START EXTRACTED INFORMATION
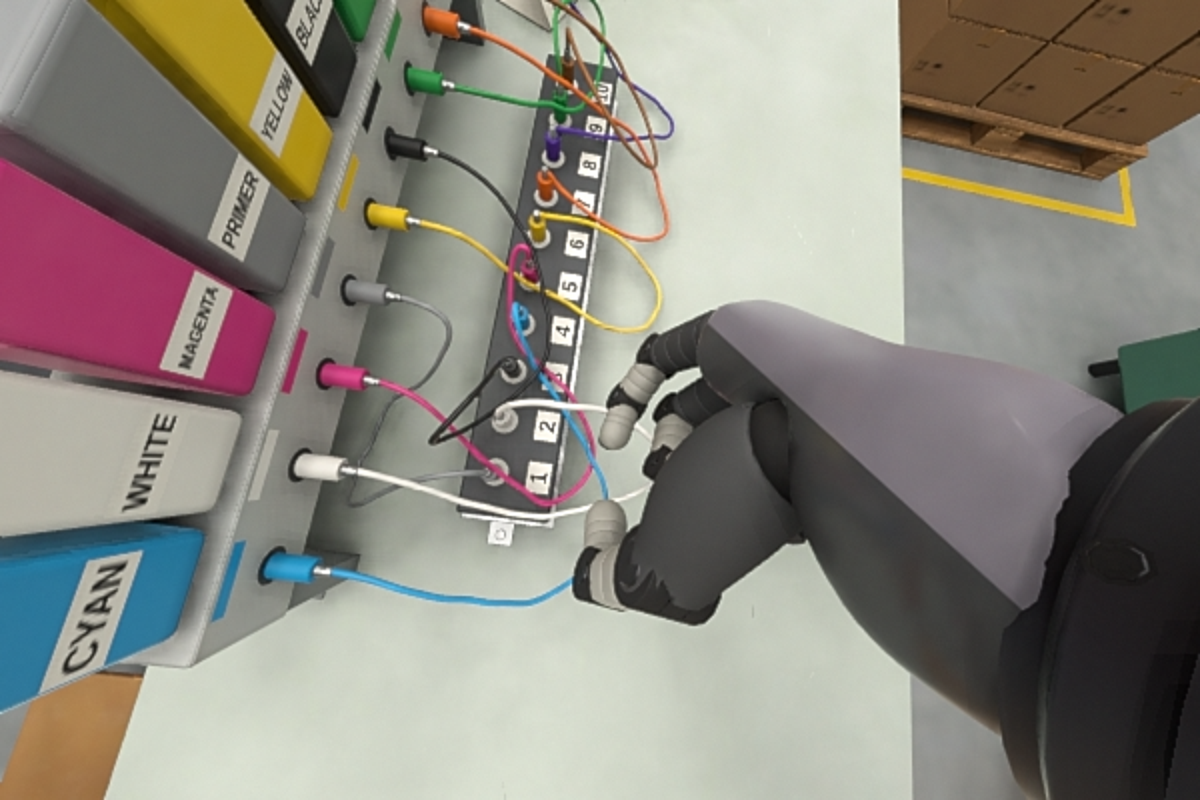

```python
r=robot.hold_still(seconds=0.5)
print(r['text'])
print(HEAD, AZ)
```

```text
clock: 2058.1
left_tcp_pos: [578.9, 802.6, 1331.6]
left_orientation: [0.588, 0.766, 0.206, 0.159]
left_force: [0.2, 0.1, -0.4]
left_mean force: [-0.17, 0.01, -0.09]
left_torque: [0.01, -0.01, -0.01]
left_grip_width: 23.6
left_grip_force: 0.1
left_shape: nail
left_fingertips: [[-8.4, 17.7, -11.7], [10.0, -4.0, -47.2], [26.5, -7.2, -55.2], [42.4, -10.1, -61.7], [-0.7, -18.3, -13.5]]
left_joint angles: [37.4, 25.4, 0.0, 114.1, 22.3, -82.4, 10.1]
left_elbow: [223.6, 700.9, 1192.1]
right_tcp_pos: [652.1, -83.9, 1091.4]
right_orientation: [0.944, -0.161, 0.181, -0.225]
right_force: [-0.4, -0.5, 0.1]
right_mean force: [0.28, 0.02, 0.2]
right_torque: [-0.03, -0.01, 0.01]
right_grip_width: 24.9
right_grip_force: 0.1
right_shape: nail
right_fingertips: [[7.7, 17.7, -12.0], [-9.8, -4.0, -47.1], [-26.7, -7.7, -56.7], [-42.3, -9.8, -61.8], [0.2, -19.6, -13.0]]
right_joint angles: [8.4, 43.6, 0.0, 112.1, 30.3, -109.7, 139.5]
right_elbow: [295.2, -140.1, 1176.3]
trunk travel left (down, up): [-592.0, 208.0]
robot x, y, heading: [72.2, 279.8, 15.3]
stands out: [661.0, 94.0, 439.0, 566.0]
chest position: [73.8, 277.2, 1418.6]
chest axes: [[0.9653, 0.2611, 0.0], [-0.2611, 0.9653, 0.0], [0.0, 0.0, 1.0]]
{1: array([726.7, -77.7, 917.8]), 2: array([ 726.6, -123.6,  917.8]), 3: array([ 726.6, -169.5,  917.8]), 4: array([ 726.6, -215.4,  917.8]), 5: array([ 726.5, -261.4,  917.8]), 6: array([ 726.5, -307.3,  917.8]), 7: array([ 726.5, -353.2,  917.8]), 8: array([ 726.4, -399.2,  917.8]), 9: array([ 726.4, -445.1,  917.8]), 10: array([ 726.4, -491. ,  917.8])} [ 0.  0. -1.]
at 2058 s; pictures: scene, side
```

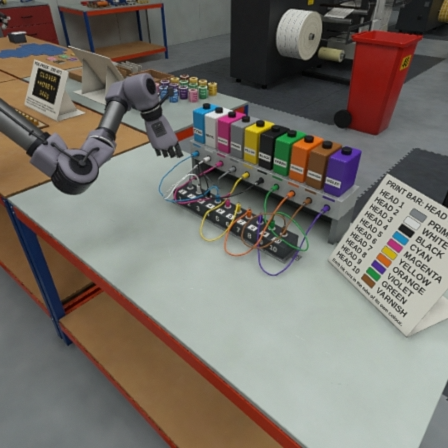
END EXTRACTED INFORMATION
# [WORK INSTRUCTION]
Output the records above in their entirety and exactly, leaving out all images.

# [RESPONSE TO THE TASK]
```python
r=robot.hold_still(seconds=0.5)
print(r['text'])
print(HEAD, AZ)
```

```text
clock: 2058.1
left_tcp_pos: [578.9, 802.6, 1331.6]
left_orientation: [0.588, 0.766, 0.206, 0.159]
left_force: [0.2, 0.1, -0.4]
left_mean force: [-0.17, 0.01, -0.09]
left_torque: [0.01, -0.01, -0.01]
left_grip_width: 23.6
left_grip_force: 0.1
left_shape: nail
left_fingertips: [[-8.4, 17.7, -11.7], [10.0, -4.0, -47.2], [26.5, -7.2, -55.2], [42.4, -10.1, -61.7], [-0.7, -18.3, -13.5]]
left_joint angles: [37.4, 25.4, 0.0, 114.1, 22.3, -82.4, 10.1]
left_elbow: [223.6, 700.9, 1192.1]
right_tcp_pos: [652.1, -83.9, 1091.4]
right_orientation: [0.944, -0.161, 0.181, -0.225]
right_force: [-0.4, -0.5, 0.1]
right_mean force: [0.28, 0.02, 0.2]
right_torque: [-0.03, -0.01, 0.01]
right_grip_width: 24.9
right_grip_force: 0.1
right_shape: nail
right_fingertips: [[7.7, 17.7, -12.0], [-9.8, -4.0, -47.1], [-26.7, -7.7, -56.7], [-42.3, -9.8, -61.8], [0.2, -19.6, -13.0]]
right_joint angles: [8.4, 43.6, 0.0, 112.1, 30.3, -109.7, 139.5]
right_elbow: [295.2, -140.1, 1176.3]
trunk travel left (down, up): [-592.0, 208.0]
robot x, y, heading: [72.2, 279.8, 15.3]
stands out: [661.0, 94.0, 439.0, 566.0]
chest position: [73.8, 277.2, 1418.6]
chest axes: [[0.9653, 0.2611, 0.0], [-0.2611, 0.9653, 0.0], [0.0, 0.0, 1.0]]
{1: array([726.7, -77.7, 917.8]), 2: array([ 726.6, -123.6,  917.8]), 3: array([ 726.6, -169.5,  917.8]), 4: array([ 726.6, -215.4,  917.8]), 5: array([ 726.5, -261.4,  917.8]), 6: array([ 726.5, -307.3,  917.8]), 7: array([ 726.5, -353.2,  917.8]), 8: array([ 726.4, -399.2,  917.8]), 9: array([ 726.4, -445.1,  917.8]), 10: array([ 726.4, -491. ,  917.8])} [ 0.  0. -1.]
at 2058 s; pictures: scene, side
```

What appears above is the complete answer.